Meanwhile, the Pyr overhead formed created two circles as they flew in time to the music, one facing inward and one outward. Plumes of dragonfire erupted from their mouths and burned brightly against the night. They wove in and out of each other’s flight paths, the outer circle going one way and the inside one the other. They blew fire intermittently then, matching the clash of drums in the music, and people clapped along. The kids began to cheer.
The Pyr flew faster and faster, so it seemed that there were two spinning circles of flame in the night sky. They all breathed fire at once and the circles became an orb of burning flames almost as bright as the sun. They broke rank and all flew outward at the same point, revealing one dragon at the point where the middle of the circle had been.
The Apothecary, who had healed the earth.
Her Pyr.
Sam locked her hands together as Sloane, tourmaline and gold, beat his wings to hover in place. The crowd cheered as the Pyr shot toward the coastline. They flew over the crowds of people, diving so low that people could almost reach up and touch their scales. They continued to do acrobatics in the air, then back over the water again, enchanting everyone who had come to see them.
“They have to be exhausted,” Jac said, her gaze following Marco.

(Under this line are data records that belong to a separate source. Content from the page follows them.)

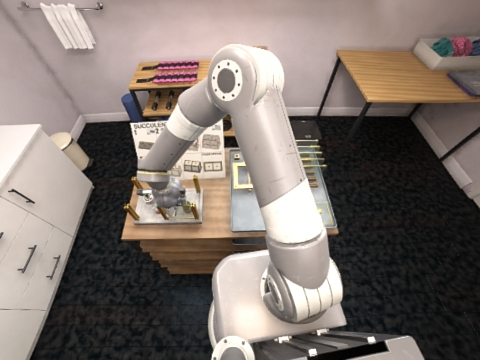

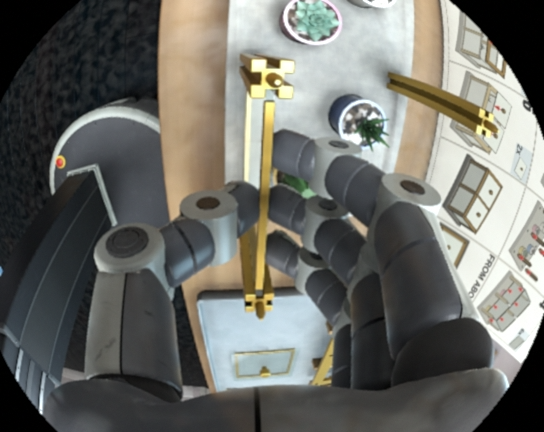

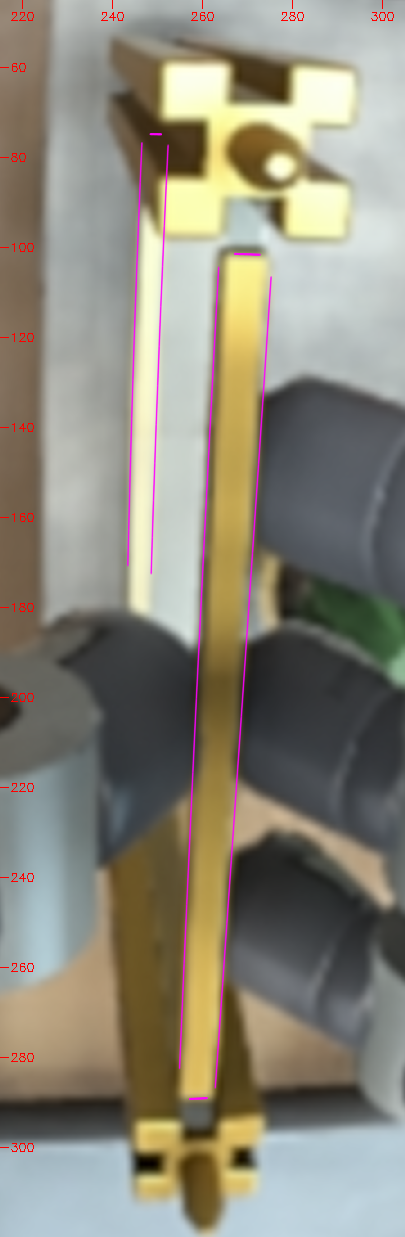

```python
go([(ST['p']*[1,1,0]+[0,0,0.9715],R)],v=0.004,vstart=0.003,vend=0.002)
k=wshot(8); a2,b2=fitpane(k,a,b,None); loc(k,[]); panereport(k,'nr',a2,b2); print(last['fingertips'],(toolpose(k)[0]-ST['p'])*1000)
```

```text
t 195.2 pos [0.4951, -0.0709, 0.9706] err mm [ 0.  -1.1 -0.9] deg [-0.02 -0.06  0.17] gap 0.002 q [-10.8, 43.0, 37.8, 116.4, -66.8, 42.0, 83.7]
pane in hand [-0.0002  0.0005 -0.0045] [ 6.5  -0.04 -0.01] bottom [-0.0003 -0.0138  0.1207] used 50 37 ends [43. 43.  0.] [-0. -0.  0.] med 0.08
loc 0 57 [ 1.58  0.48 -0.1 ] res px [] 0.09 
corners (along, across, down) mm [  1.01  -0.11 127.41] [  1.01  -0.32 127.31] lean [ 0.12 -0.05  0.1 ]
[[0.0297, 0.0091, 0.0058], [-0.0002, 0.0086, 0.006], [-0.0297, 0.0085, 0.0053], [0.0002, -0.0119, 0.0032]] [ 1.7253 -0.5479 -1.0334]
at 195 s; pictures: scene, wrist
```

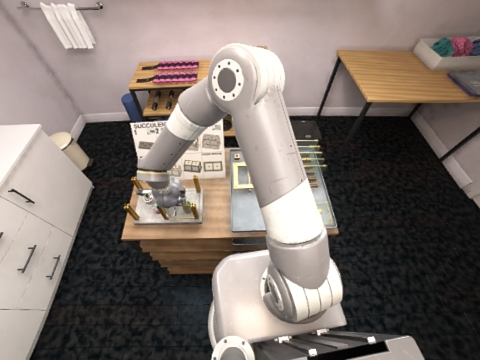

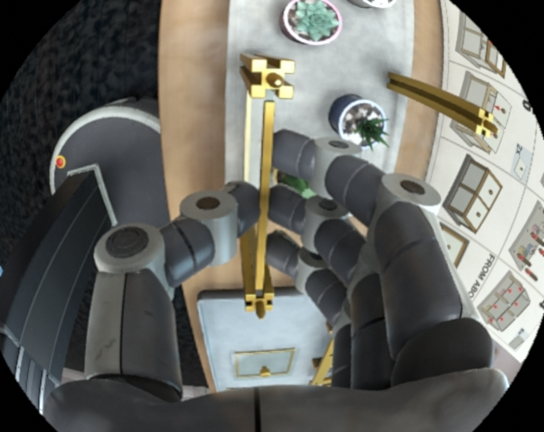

“Do dragons get tired?” Sam asked and a little girl solemnly informed her that they did not. Niall swooped over them then and the girl squealed with pleasure. She reached up her hands toward Niall and he returned to scoop her up and fly her over the pier before returning her safely to her parents.
The kids went wild, all of them shouting for rides after that.
But the Pyr flew back over the lake, looking for all the world like sleek fighter jets to Sam. They flew winding paths around each other, changing places so rapidly that they blurred together. Each seized the one ahead of himself by the tail and traded places with him, the one who fell behind breathing fire as he dropped back. They flew up like the flares, breathing plumes of flame the whole way, then joined claws to fly in a spinning circle high overhead. This time it was Theo who was in the middle of the circle of twelve dragons.
Sam caught her breath when the blue-green light of the darkfire crackled, illuminating those repaired scales and making the circle of Pyr look to be lit by an inner fire. The darkfire brightened so that she had to close her eyes against it.
It sparked to strike Theo in the brow, leaving a golden spark burning there that looked like a firestorm’s light.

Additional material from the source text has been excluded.